– The Washington Post

WASHINGTON – The U.S. government is likely paying contractors millions of dollars for unnecessary work in Iraq because the military is not giving companies clear enough guidance about reducing their employees, officials on the Commission on Wartime Contracting said Monday.

There are roughly 102,000 contractors in Iraq, and each contracted worker can cost the government thousands of dollars a month, according to federal auditors. Commissioners said they were concerned that the U.S. military was not providing contractors with key information to help them synchronize their efforts with the drawdown of combat forces.

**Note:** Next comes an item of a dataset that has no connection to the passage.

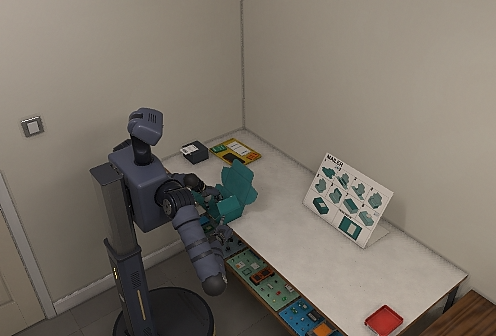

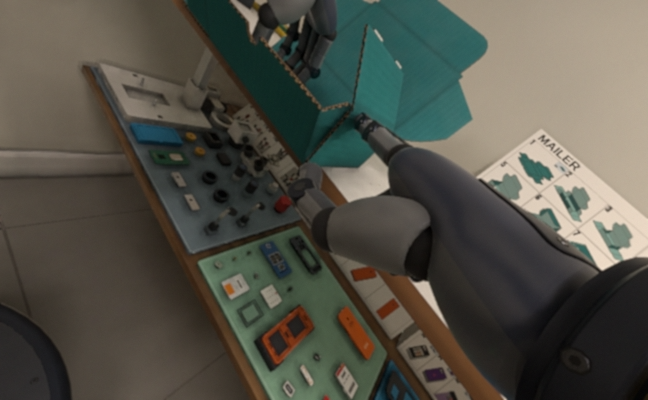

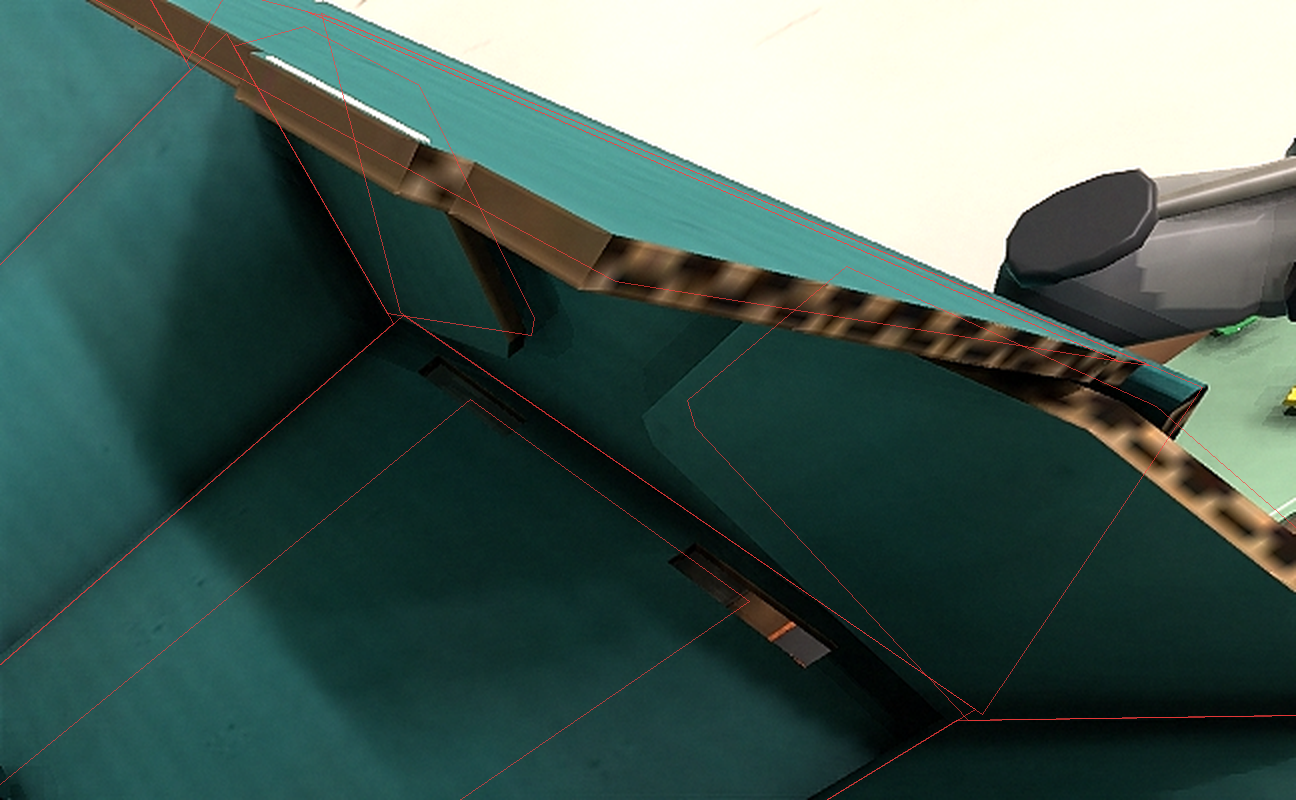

There are about 98,000 troops in Iraq, but that figure is expected to drop to 50,000 by August. At that time, the Pentagon estimates that the number of contract employees in the country will still exceed 70,000.

“Conducting the drawdown of forces is not a simple task like turning down a thermostat,” said Michael Thibault, co-chairman of the commission.

The commission, which was appointed in 2008, questioned officials from Houston-based KBR at a hearing Monday about whether they were reducing their work force in a cost-effective and timely way.

Under a $38 billion contract, KBR provides a variety of logistics services, from running dining halls to doing laundry and transporting supplies.

Auditors for the Defense Department said late last year that KBR could save $193 million from January to August this year by reducing its work force.

But, in a new report, auditors said that KBR’s plans for a drawdown in the same time period would save only $27 million.

KBR officials said they need “written contractual direction” from the U.S. military about its plans to reduce troops so that it can staff accordingly.